February 13, 2012

Episode Review: SPARTACUS: VENGEANCE, "The Greater Good"

When you take away the flash from Spartacus: Vengeance, you start to realize what a simple story it is and how that's what makes this show effective. What it boils down to is this is a show is about concepts such as love, hate, loss and revenge. These are by no mean abstract ideas, but things most of us have dealt with before, and that's why Spartacus is special.

"The Greater Good" picked up where "A Place in This World" left off. Spartacus and his men ambushed a slaver's wagon, and it was revealed to Nasir and Agron that Naevia was dead. The rebels made camp so Spartacus could figure out their next move, and Nasir admitted to Crixus that they had lied about Naevia. She was still alive and working in the mines. After a brawl between Crixus and Agron, it was decided that they would continue their quest to find Naevia, but Agron and others decided to move on and make camp at Mt. Vesuvius because they felt that it was unwise for everyone to endanger their lives for one person. Once at the mines, they found Naevia, but they were being pursued by Ashur and Glaber's men. It looked like there was no escaping them, so Crixus decided to sacrifice himself and fought off the guards long enough for Spartacus to take Naevia to safety.

For such manly men, Spartacus and Crixus are motivated by their love for their respective women, and it's this love that drives the story. If they were just animalistic heathens out for blood and sex, it would be hard for the viewers to care about them, but they're not. They're strong men with softer sides, and that's why we root for them. Motivations aside, the main plot was amazing because it not only had emotion and action, but it posed questions about morality and whether the group is more important than the individuals that comprise it, and the confrontation between Crixus, Spartacus and Agron was captivating to watch. I'm excited to see if this group of misfits will be able to function from this point forward.

Spartacus and Crixus are not the only ones who are compelled by their hearts because Oenomaus has also loved and lost. Back in Capua, Ashur had to prove to Glaber that he's no longer tied to the brotherhood of the House of Batiatus, and he even volunteered to torture his former doctore for information. After he passed Glaber's test (he had to cut off the house's brand from his forearm), Ashur whipped and taunted Oenomaus to no avail. He was running out of options when Lucretia informed him that there are secrets hidden within the walls of the ludus that would break their prisoner once and for all. This was Ashur's cue to tell Oennmaus about how his wife, Melitta, had an affair with his best friend Gannicus, and how their indiscretions led to her untimely death. Apparently, the tactic worked because he let it slip that Spartacus' rebels were searching for Naevia, which was how Ashur found them at the mines.

At the end of Blood and Sand, I was worried about how the series would progress without Batiatus because he was the perfect villain, but it looks like Ashur could easily fill the void because he was fantastic in "The Greater Good." During Season 1, he was slimey and underhanded, but Nick Tarabay dialed up the evil to eleven during this episode, and it will be extremely satisfying to see him get his comeuppance once and for all.
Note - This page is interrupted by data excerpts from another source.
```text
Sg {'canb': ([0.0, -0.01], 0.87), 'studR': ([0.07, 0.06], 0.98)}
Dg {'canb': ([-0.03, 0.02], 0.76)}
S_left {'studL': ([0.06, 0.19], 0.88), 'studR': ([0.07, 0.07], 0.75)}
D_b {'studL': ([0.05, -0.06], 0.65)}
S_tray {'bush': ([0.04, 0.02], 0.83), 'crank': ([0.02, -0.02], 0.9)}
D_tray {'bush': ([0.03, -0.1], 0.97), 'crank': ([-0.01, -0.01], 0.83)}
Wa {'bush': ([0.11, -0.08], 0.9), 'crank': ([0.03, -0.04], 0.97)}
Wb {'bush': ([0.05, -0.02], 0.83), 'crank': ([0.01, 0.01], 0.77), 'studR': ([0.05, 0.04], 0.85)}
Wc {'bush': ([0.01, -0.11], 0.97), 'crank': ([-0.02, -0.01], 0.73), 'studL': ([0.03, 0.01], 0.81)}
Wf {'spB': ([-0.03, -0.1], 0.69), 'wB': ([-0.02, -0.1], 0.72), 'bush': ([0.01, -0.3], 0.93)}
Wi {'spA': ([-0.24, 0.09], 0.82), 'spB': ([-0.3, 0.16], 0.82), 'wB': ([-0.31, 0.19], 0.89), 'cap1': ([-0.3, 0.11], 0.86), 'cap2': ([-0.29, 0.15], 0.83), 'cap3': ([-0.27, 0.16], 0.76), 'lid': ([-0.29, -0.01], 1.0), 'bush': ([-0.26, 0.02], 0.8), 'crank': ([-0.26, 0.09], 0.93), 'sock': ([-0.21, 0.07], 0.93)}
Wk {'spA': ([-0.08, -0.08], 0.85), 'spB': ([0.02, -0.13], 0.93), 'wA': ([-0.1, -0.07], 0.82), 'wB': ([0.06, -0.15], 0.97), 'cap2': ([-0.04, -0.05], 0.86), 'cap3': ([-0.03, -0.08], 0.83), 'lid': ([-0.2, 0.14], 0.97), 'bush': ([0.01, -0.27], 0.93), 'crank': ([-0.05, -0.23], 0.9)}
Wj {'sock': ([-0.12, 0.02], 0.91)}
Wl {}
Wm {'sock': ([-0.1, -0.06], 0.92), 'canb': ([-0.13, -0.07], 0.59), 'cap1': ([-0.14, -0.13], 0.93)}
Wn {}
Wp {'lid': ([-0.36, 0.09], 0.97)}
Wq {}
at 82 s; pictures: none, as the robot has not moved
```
Although, seeing him somehow escape punishment would also be entertaining because he's that good of a baddie, and I'd like to see what other mischief he can stir up.

In a somewhat minor C-plot, Glaber and Ilithyia continued to navigate Roman politics, and things were further complicated when her father and another senator by the name of Varinius showed up to upstage Glaber in front of the people of Capua. Gaius was ultimately able to turn the tables on his adversaries, but his need to out piss Varinius led to him neglecting his wife which could end up making things interesting.

Other Odds and Ends:
  • Here we go again with the slow-motion
  • What is Ilithyia up to? She might be the most intriguing character of the bunch.
  • The combination of Lucretia and Ashur's crazy scary.
  • How badass was Mira?
  • The Walking Dead should watch Spartacus to learn how to have conversations about morality and hope while allowing the narrative momentum to progress within a reasonable time frame.
"The Greater Good" was proof that this show does not need to rely on smoke and mirrors to be gratifying. The universal themes of love, passion, honor and duty should resonate with many viewers, but it's so hard for some to look past the violence and flesh to really appreciate what this show is about. If they could, then they'd realize how good this can be.